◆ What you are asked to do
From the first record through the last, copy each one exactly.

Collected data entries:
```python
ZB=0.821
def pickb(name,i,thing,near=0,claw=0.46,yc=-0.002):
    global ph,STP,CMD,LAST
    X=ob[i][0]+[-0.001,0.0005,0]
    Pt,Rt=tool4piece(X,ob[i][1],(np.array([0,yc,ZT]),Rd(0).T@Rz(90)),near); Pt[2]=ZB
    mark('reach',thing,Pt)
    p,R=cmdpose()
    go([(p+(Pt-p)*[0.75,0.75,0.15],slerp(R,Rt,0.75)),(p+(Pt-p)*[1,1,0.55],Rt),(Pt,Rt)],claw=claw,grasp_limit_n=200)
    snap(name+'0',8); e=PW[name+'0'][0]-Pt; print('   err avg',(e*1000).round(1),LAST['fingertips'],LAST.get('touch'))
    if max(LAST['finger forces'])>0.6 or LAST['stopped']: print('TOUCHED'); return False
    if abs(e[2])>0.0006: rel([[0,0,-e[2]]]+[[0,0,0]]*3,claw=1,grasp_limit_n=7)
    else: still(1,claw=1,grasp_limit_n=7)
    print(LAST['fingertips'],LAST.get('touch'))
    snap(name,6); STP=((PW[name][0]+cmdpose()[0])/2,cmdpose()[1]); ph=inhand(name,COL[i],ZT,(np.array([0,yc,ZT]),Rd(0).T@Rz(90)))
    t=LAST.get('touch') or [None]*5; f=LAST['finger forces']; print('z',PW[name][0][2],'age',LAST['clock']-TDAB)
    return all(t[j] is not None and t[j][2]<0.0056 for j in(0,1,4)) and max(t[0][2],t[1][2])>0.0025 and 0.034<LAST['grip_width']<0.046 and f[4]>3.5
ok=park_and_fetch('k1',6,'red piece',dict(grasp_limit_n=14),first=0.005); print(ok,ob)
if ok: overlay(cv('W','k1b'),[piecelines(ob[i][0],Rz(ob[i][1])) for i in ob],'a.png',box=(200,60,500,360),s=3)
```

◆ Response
```python
ZB=0.821
def pickb(name,i,thing,near=0,claw=0.46,yc=-0.002):
    global ph,STP,CMD,LAST
    X=ob[i][0]+[-0.001,0.0005,0]
    Pt,Rt=tool4piece(X,ob[i][1],(np.array([0,yc,ZT]),Rd(0).T@Rz(90)),near); Pt[2]=ZB
    mark('reach',thing,Pt)
    p,R=cmdpose()
    go([(p+(Pt-p)*[0.75,0.75,0.15],slerp(R,Rt,0.75)),(p+(Pt-p)*[1,1,0.55],Rt),(Pt,Rt)],claw=claw,grasp_limit_n=200)
    snap(name+'0',8); e=PW[name+'0'][0]-Pt; print('   err avg',(e*1000).round(1),LAST['fingertips'],LAST.get('touch'))
    if max(LAST['finger forces'])>0.6 or LAST['stopped']: print('TOUCHED'); return False
    if abs(e[2])>0.0006: rel([[0,0,-e[2]]]+[[0,0,0]]*3,claw=1,grasp_limit_n=7)
    else: still(1,claw=1,grasp_limit_n=7)
    print(LAST['fingertips'],LAST.get('touch'))
    snap(name,6); STP=((PW[name][0]+cmdpose()[0])/2,cmdpose()[1]); ph=inhand(name,COL[i],ZT,(np.array([0,yc,ZT]),Rd(0).T@Rz(90)))
    t=LAST.get('touch') or [None]*5; f=LAST['finger forces']; print('z',PW[name][0][2],'age',LAST['clock']-TDAB)
    return all(t[j] is not None and t[j][2]<0.0056 for j in(0,1,4)) and max(t[0][2],t[1][2])>0.0025 and 0.034<LAST['grip_width']<0.046 and f[4]>3.5
ok=park_and_fetch('k1',6,'red piece',dict(grasp_limit_n=14),first=0.005); print(ok,ob)
if ok: overlay(cv('W','k1b'),[piecelines(ob[i][0],Rz(ob[i][1])) for i in ob],'a.png',box=(200,60,500,360),s=3)
```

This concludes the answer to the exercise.